Model for the occurrence of Fermi pockets without the pseudogap hypothesis in underdoped cuprate superconductors - Interplay of Jahn-Teller physics and Mott physics -

TL;DR

This paper presents a model explaining Fermi pockets in underdoped cuprates without invoking a pseudogap, emphasizing the roles of Jahn-Teller and Mott physics in shaping electronic structures and ARPES features.

Contribution

It introduces a model based on Jahn-Teller and Mott physics that accounts for Fermi pockets and ARPES observations without requiring a pseudogap hypothesis.

Findings

Fermi pockets are formed by doped holes coexisting with local antiferromagnetic order.

Below Tc, holes form d-wave Cooper pairs in the nodal region.

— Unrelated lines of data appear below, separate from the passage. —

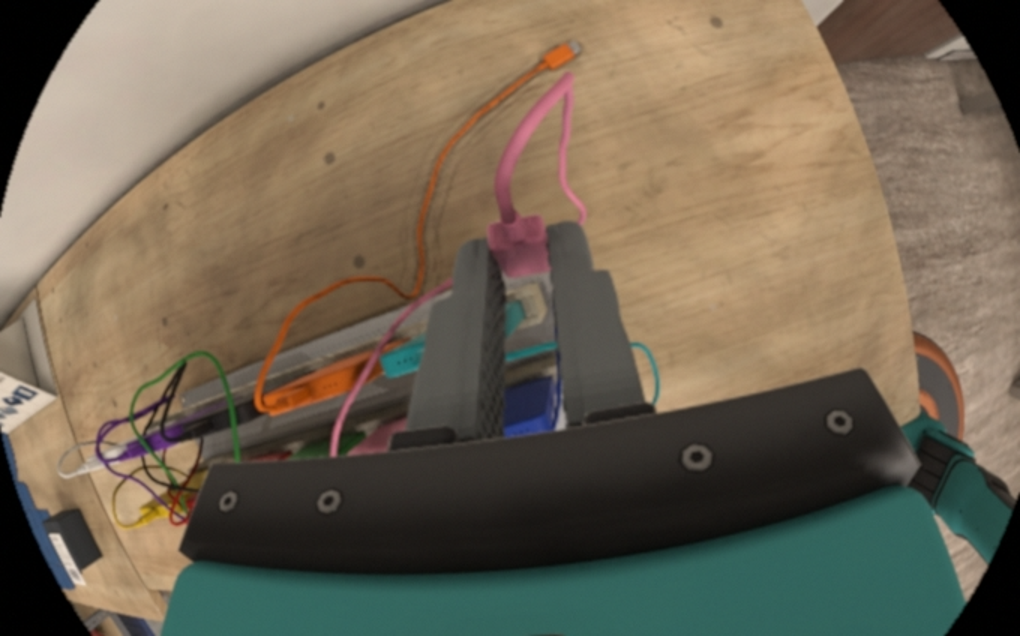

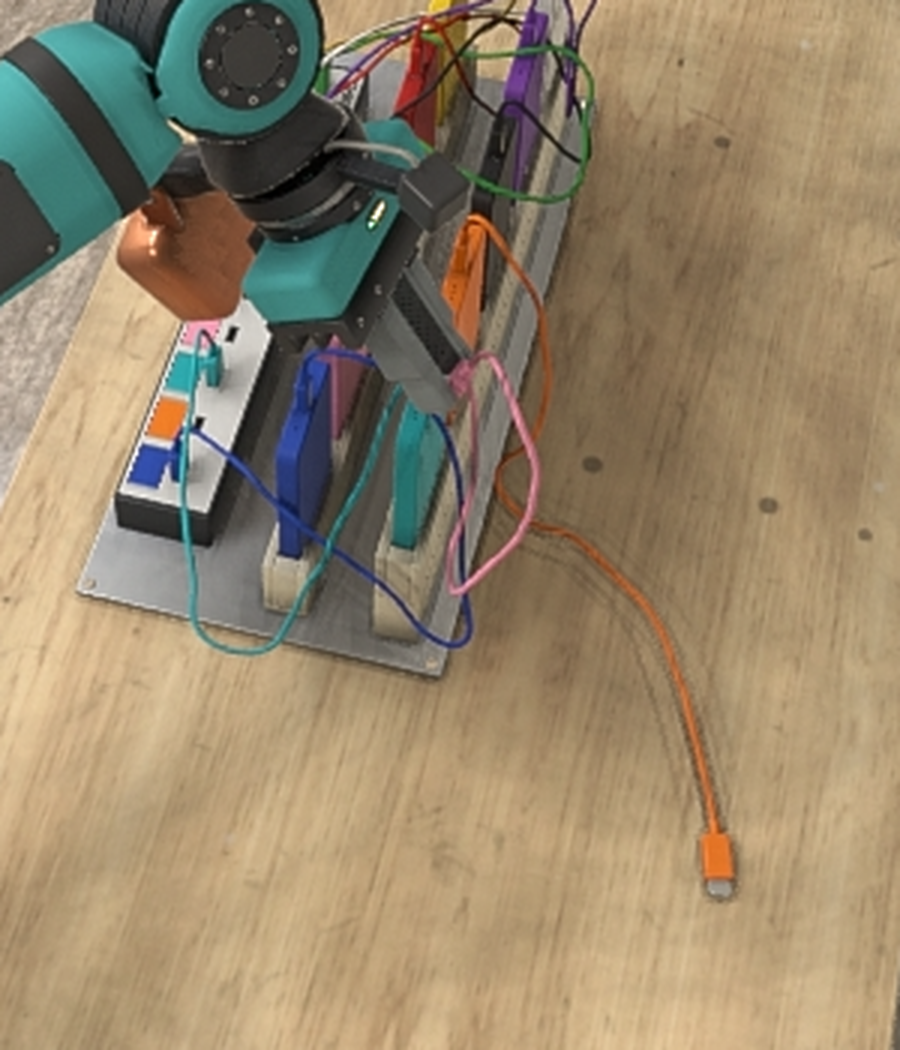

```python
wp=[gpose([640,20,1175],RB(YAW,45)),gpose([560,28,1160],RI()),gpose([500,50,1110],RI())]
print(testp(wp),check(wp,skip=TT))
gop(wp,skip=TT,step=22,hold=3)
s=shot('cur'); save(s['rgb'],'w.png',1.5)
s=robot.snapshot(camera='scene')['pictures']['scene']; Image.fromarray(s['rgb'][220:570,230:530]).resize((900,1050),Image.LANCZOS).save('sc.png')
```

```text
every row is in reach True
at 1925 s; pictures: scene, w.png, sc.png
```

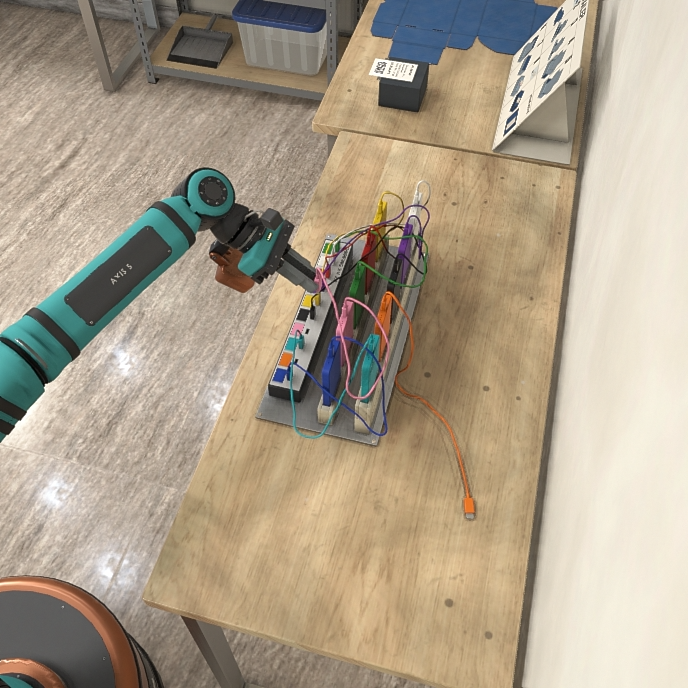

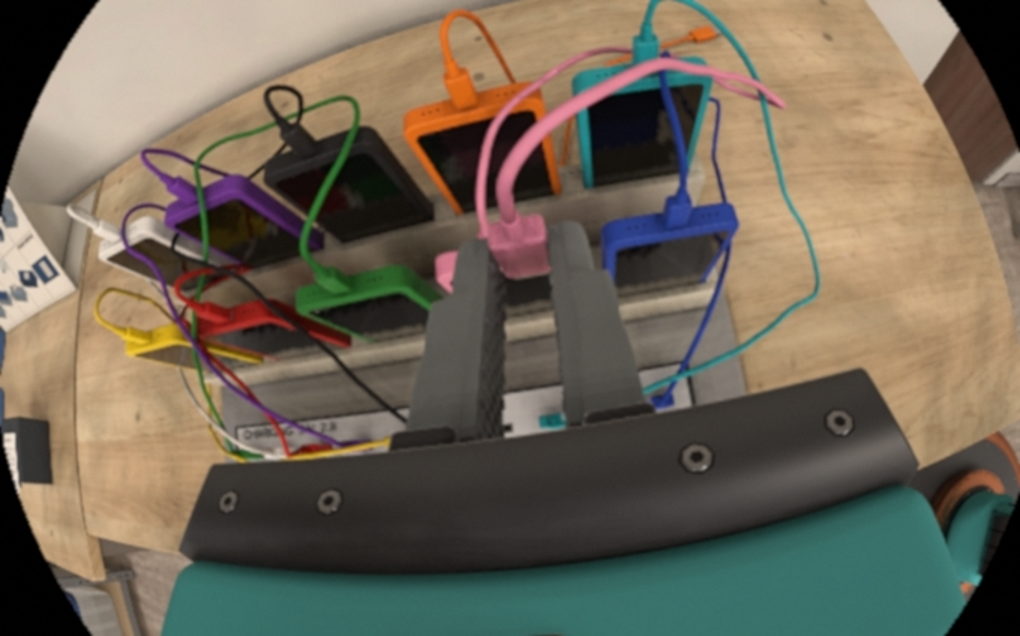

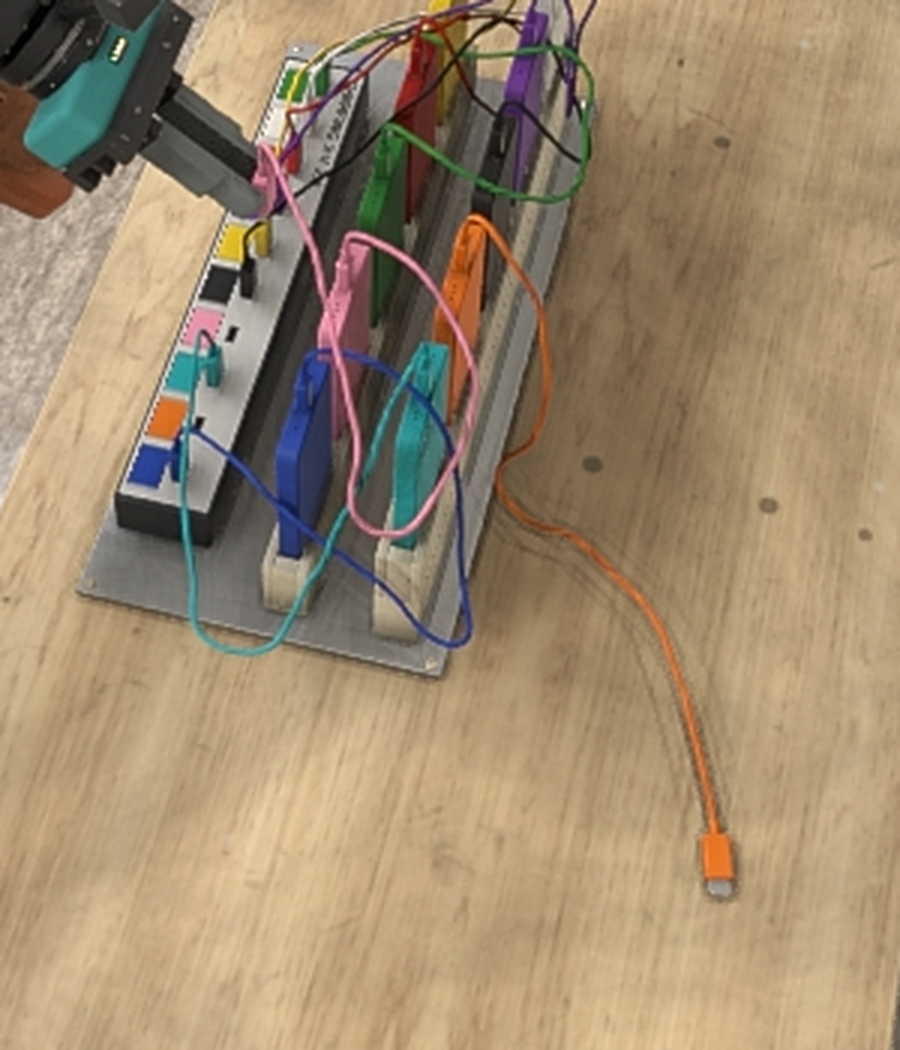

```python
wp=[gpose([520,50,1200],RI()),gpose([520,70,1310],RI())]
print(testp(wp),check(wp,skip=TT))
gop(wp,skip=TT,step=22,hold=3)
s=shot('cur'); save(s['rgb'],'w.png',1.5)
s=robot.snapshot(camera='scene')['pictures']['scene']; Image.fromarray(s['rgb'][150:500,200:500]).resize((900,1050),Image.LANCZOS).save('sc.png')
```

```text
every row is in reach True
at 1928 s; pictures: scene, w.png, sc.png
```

No pseudogap exists in the antinodal region according to the model.

Abstract

Central issues in the electronic structure of underdoped cuprate superconductors are to clarify the shape of the Fermi surfaces and the origin of a pseudogap. Based on the model proposed by Kamimura and Suwa which bears important characteristics born from the interplay of Jahn-Teller Physics and Mott Physics, we show that the feature of Fermi surfaces is the Fermi pockets constructed by doped holes under the coexistence of a metallic state and of the local antiferromagnetic order. Below $T_{\rm c}$ the holes on Fermi pockets form Cooper pairs with d-wave symmetry in the nodal region. In the antinodal region all the states below the Fermi level are occupied by electrons so that there is no gap, not even pseudo both below and above $T_{\rm c}$. Calculated angle-resolved photoemission spectrum below $T_{\rm c}$ show a coherent peak at the nodal region while a broad hump in antinodal region. From this feature the origin of the two distinct gaps in observed ARPES is elucidated. The finite-size-effects of a spin-correlation length coexisting with a metallic state are discussed. In particular, we discuss a possibility of the spatially inhomogeneous distribution of Fermi-pocket-states and of large-Fermi-surface-states above $T_{\rm c}$ which changes with time. Finally a new phase diagram for underdoped cuprates is proposed.